With pressure on Egypt’s foreign reserves mounting, officials have been making increasingly direct statements about the need to allow the Egyptian pound to depreciate.

On Monday, the Central Bank announced that Egypt’s foreign reserves declined again in August, slipping by almost US$44 million to close the month at $18.096 billion.

Speaking at the Euromoney conference Monday, Investment Minister Ashraf Salman suggested that a devaluation was becoming inevitable. 

“Is it better to deplete the reserves or depreciate?” Salman said. “The answer … in this global crisis is to take care and to increase your foreign reserves. Depreciation here is not a choice.”

The Central Bank allowed the pound to depreciate slightly in late January and early July, but has otherwise kept the official exchange rate tightly pegged to the US dollar, even as the dollar’s value has soared compared to other global currencies.

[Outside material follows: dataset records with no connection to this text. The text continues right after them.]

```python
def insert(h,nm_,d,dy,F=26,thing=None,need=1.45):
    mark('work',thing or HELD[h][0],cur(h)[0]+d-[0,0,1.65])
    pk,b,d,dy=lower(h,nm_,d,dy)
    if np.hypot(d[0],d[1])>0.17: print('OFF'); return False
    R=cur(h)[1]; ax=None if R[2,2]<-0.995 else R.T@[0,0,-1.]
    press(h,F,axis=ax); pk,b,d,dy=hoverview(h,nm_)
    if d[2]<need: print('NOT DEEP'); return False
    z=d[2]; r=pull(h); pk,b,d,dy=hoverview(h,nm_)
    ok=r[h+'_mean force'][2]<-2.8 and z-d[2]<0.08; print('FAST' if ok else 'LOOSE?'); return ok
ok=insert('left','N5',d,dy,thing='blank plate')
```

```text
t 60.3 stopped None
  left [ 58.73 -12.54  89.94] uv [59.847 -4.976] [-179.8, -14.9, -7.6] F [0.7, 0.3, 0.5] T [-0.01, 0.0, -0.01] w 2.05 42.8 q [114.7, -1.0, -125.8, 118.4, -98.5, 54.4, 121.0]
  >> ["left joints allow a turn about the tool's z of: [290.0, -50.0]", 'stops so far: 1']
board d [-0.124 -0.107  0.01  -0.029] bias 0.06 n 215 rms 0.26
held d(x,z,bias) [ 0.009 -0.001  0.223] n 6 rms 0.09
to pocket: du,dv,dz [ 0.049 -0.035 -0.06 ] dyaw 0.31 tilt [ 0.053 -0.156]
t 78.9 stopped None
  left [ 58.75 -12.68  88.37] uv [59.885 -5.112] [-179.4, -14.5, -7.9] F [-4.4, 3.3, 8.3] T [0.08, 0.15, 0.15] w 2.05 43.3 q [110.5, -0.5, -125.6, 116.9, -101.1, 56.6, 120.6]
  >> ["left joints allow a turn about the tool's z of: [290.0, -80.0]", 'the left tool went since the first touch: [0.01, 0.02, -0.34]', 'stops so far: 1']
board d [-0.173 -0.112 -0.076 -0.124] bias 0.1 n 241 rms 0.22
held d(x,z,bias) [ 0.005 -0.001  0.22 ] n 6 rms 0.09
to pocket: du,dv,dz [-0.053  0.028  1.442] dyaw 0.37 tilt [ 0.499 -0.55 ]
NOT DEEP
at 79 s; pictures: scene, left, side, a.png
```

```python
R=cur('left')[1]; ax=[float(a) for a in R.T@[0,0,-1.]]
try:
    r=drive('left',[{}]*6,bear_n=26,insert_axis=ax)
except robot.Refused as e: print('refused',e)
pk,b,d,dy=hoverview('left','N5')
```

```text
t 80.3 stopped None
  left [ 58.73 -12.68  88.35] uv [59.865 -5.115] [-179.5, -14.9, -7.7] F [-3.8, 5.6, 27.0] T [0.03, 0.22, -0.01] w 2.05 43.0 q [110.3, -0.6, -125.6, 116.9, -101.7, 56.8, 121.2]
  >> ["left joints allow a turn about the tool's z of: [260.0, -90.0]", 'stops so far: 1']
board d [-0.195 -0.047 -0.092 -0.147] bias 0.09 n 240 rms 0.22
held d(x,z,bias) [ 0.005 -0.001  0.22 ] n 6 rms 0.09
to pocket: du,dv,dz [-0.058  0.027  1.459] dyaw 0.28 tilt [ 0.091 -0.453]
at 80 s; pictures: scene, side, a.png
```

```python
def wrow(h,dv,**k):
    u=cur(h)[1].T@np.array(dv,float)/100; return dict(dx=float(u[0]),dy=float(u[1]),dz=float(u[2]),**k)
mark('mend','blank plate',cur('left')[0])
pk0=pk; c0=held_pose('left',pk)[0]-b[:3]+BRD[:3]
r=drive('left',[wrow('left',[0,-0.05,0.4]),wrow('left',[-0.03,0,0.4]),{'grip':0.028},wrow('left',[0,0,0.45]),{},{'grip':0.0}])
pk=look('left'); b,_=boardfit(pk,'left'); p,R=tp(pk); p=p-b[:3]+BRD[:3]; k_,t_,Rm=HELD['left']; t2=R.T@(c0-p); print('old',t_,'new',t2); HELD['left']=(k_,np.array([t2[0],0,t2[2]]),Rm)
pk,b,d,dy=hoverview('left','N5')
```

Keeping the pound’s official exchange rate above its true market value puts both direct and indirect pressure on reserves. Through its official currency auctions, the Central Bank sells off a portion of its dollar stocks to meet local needs. When investors and traders feel the pound is overvalued — making goods and services more expensive in dollar terms — they shy away from doing business in Egypt, further slowing the flow of foreign currency into the country.

“Even though the currency against the dollar has been steady, in terms of real effective exchange rate it has appreciated, leading to some lost competitiveness,” explained Emirates NBD Chief Economist Tim Fox in a presentation at Euromoney. “It has got to be remembered that with exchange rates, not only the dollar matters, and there has been an appreciation of the Egyptian pound against the Euro.”

Finance Minister Hany Kadry Dimian sidestepped direct questions about the exchange rate, saying such policy was left to the governor of the Central Bank.

Dimian did confirm that Egypt plans to borrow foreign currency via global debt markets sometime this financial year.

“We are indeed going back to international capital markets,” he said. “It’s a bit early to say the amount now, but we have plans to go back to the markets during the course of 2015/16.”